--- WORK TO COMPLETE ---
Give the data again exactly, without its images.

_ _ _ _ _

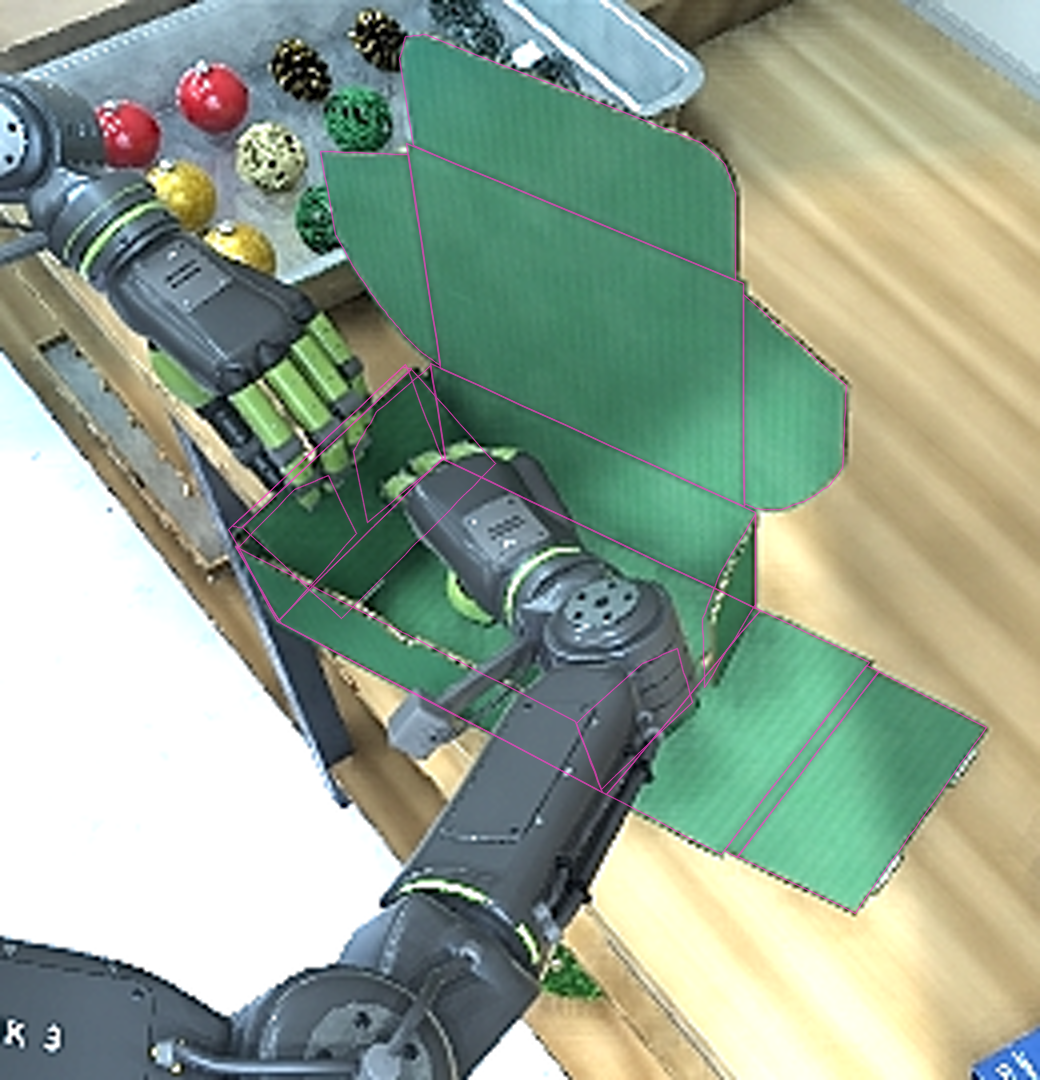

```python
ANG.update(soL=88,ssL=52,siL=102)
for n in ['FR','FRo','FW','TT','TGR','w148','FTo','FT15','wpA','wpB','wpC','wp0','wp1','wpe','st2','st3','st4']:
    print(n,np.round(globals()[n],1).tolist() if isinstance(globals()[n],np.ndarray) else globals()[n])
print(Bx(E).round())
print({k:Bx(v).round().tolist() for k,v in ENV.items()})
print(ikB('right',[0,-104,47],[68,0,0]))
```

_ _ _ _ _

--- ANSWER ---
```python
ANG.update(soL=88,ssL=52,siL=102)
for n in ['FR','FRo','FW','TT','TGR','w148','FTo','FT15','wpA','wpB','wpC','wp0','wp1','wpe','st2','st3','st4']:
    print(n,np.round(globals()[n],1).tolist() if isinstance(globals()[n],np.ndarray) else globals()[n])
print(Bx(E).round())
print({k:Bx(v).round().tolist() for k,v in ENV.items()})
print(ikB('right',[0,-104,47],[68,0,0]))
```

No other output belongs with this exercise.